Il serait pourtant trop simple de rabattre son travail sur la seule catégorie du beau bizarre. Duncan a l'œil pour la composition, certes, mais sa rigueur n'est jamais seulement picturale. Ce qui l'intéresse, c'est la tension entre l'abstraction formelle et la vulnérabilité concrète des êtres. Les personnages de ses films avancent dans des espaces qui paraissent à la fois mentaux et matériels, comme si chaque lieu portait déjà l'empreinte d'un avenir perdu. Cette sensation d'entre deux, il la construit avec une remarquable économie de moyens, par la lumière, la découpe des plans, la manière de faire surgir un geste dans un environnement presque immobile.

On peut le situer dans la grande famille du cinéma fantastique indépendant, mais avec une nuance essentielle : chez lui, le fantastique n'est pas une explosion d'effets, c'est une qualité de densité. Le monde semble plus lourd que d'habitude, plus chargé de souvenirs, de promesses, de menaces sourdes. Cela le rapproche parfois d'un certain folk modernisé, parfois d'une science fiction intime, parfois d'un mélodrame spectral. Les étiquettes glissent, et c'est tant mieux. Duncan appartient à ces cinéastes qui préfèrent l'alliage instable aux cases rassurantes.

Son rapport au temps mérite qu'on s'y arrête. Là où beaucoup de films contemporains accélèrent pour prouver leur maîtrise, Adrian Duncan ralentit pour laisser advenir des correspondances. Une scène n'est pas là pour transmettre une information de plus, mais pour faire résonner un monde. Un déplacement, un échange de regards, une variation dans la texture sonore suffisent à réorienter tout le film. Cette méthode demande de la patience au spectateur, mais elle lui rend quelque chose de précieux : le sentiment de voir une œuvre qui ne confond pas vitesse et nécessité.

Il y a aussi chez lui un usage très fin de la voix et de la parole. Les dialogues ne surlignent pas le sens, ils le déplacent. Souvent, ce qui compte n'est pas l'énoncé explicite, mais le retard, la suspension, l'impression qu'un personnage parle depuis un lieu intérieur que l'image n'épuise pas. Cette dissociation légère entre ce qui est vu et ce qui est dit nourrit la part hantée de son cinéma. On comprend alors pourquoi certains de ses films peuvent toucher les amateurs de fantastique sans jamais obéir aux recettes de l'horreur frontale. La hantise y circule comme une pression douce et constante.

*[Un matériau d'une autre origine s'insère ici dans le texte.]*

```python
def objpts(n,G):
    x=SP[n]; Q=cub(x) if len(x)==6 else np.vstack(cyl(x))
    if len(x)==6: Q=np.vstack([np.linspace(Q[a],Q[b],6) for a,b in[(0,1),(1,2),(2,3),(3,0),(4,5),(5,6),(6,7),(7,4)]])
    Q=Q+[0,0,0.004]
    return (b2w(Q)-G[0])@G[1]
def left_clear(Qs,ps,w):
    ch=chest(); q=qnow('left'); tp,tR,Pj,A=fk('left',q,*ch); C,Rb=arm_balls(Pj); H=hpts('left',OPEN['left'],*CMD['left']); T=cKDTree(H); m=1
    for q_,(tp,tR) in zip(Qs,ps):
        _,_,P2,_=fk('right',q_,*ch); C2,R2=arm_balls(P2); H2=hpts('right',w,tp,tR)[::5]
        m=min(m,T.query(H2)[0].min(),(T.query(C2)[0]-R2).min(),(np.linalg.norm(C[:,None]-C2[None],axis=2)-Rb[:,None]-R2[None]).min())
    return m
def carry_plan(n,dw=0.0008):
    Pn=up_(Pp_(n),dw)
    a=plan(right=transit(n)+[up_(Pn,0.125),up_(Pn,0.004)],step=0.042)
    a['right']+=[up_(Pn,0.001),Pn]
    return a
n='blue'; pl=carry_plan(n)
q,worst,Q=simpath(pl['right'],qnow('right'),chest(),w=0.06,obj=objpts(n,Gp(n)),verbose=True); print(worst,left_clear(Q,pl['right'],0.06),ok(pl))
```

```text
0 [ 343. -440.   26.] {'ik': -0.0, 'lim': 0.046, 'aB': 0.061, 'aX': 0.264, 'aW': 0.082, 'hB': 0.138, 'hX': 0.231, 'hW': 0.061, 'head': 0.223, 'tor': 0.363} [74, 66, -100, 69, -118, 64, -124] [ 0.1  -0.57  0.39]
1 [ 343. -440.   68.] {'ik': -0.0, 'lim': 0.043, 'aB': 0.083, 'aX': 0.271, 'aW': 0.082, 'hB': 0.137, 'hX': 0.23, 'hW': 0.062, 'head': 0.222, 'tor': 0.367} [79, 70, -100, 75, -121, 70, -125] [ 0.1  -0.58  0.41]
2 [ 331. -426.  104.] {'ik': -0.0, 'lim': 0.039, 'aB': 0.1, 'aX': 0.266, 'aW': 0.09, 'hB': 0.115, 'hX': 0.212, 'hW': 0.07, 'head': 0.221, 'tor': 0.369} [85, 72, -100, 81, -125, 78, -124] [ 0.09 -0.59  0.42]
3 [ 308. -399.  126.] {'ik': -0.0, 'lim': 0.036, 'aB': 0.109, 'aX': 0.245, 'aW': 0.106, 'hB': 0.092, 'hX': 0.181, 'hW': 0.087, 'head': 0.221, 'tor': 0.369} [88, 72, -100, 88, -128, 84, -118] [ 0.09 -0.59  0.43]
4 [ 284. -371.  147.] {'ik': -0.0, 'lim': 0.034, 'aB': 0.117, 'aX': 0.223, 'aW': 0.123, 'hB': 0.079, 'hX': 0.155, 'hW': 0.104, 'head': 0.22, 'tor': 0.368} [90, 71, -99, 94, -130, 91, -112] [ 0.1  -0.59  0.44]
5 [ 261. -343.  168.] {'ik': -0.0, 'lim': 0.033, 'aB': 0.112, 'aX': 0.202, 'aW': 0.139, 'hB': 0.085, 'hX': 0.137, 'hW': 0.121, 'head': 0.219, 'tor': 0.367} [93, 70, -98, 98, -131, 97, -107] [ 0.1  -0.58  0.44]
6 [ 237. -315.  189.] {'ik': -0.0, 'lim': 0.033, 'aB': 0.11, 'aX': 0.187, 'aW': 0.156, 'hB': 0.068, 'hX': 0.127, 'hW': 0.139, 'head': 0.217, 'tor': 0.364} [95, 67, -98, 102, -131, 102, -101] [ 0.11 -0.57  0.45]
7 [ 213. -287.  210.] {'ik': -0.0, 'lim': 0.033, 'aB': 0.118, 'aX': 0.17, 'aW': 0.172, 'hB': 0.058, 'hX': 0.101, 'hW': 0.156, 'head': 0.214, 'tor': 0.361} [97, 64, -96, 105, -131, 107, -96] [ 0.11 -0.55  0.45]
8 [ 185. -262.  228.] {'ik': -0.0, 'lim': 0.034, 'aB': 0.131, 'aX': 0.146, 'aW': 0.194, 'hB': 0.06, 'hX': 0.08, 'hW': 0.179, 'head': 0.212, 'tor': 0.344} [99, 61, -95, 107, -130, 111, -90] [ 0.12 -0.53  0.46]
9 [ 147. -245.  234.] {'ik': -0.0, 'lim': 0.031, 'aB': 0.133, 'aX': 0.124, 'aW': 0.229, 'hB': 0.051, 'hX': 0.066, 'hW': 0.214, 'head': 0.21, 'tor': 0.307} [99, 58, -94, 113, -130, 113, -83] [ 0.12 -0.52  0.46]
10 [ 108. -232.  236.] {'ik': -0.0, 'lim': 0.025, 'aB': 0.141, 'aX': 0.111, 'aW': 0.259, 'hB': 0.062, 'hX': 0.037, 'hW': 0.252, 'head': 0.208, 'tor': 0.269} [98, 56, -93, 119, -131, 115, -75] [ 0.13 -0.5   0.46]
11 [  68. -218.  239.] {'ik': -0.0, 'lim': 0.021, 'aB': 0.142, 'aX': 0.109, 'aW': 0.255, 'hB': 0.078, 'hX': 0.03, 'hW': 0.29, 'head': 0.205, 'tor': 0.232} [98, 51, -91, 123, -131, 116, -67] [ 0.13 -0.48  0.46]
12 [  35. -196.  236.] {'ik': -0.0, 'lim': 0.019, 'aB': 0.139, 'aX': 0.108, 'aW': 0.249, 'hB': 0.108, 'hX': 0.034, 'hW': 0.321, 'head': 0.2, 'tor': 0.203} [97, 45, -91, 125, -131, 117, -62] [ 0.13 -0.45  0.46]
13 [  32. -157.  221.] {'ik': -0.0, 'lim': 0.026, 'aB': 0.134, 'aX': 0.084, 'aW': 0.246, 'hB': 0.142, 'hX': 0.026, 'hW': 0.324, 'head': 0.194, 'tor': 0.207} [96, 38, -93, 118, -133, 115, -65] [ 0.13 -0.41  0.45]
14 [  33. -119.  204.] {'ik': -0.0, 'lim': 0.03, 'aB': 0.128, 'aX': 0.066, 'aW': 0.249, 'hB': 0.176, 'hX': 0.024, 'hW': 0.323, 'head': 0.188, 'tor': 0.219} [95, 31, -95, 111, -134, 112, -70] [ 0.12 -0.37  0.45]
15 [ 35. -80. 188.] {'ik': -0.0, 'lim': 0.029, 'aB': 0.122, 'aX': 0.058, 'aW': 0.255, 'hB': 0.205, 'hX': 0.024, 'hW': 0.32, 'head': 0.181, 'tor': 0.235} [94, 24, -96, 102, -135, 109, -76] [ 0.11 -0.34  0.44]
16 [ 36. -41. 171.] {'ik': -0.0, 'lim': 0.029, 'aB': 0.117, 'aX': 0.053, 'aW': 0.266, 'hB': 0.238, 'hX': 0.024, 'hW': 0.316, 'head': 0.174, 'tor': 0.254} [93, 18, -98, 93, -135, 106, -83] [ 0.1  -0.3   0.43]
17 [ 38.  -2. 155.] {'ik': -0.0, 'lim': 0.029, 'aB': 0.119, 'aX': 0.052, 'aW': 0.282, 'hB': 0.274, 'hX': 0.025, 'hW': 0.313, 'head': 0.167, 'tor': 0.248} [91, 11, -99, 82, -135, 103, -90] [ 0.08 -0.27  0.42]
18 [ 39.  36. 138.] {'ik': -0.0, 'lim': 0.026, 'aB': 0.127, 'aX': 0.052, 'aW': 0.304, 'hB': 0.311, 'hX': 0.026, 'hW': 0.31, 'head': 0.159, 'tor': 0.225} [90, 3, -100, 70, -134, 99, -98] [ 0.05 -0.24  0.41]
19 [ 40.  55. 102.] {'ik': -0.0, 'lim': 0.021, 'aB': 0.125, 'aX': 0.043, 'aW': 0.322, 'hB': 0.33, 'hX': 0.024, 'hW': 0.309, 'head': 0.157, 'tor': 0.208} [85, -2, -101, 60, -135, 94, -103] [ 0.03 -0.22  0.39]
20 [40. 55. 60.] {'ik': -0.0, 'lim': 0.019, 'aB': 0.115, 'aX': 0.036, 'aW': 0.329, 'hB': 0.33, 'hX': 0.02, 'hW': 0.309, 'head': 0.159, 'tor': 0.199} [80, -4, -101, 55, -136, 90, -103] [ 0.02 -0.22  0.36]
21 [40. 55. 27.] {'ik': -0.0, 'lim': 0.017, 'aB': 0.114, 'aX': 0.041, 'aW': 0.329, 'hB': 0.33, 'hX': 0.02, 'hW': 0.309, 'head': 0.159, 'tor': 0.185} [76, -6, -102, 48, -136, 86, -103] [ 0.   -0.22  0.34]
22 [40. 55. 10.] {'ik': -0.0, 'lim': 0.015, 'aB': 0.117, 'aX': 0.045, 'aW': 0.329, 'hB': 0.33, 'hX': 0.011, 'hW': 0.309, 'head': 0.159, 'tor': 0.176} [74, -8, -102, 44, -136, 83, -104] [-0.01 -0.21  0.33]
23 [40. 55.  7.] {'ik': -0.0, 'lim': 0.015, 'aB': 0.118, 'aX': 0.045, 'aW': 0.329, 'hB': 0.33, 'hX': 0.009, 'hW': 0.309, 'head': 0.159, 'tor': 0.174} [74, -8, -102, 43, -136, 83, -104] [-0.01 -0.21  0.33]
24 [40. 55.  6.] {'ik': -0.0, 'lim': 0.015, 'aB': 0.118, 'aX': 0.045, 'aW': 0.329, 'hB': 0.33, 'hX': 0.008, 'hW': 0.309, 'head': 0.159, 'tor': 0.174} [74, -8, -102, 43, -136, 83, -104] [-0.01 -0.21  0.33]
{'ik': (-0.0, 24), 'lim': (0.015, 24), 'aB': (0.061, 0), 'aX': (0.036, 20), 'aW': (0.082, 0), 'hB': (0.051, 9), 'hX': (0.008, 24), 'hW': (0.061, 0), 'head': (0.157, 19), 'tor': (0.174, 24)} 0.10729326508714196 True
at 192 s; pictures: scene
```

Dans le paysage des années 2020, où tant d'œuvres indépendantes veulent prouver leur singularité par accumulation de signaux de prestige, Duncan choisit une autre voie. Il retire, il épure, il laisse l'image porter une part de secret. Ce secret n'est pas une coquetterie d'auteur. Il est la condition même de l'expérience. Les films d'Adrian Duncan fonctionnent parce qu'ils admettent qu'une œuvre peut être précise sans être explicative, ouverte sans être vague, stylisée sans devenir une simple galerie de tableaux.

Cette retenue n'exclut jamais l'émotion. Au contraire, elle l'affûte. Quand une douleur, un désir ou une peur affleure enfin, elle n'a pas été préparée par des trompettes dramatiques, mais par un travail patient de déplacement et de condensation. On comprend alors ce que Duncan apporte à une plateforme comme CaSTV : une idée du cinéma de genre comme régime de sensation et non comme catalogue de motifs. Il rappelle que l'étrange peut naître d'un espace, d'une cadence, d'une façon d'attendre. Et que l'inquiétude la plus durable est souvent celle qui ne s'annonce pas, celle qui transforme le monde visible en seuil, puis le seuil en piège délicat.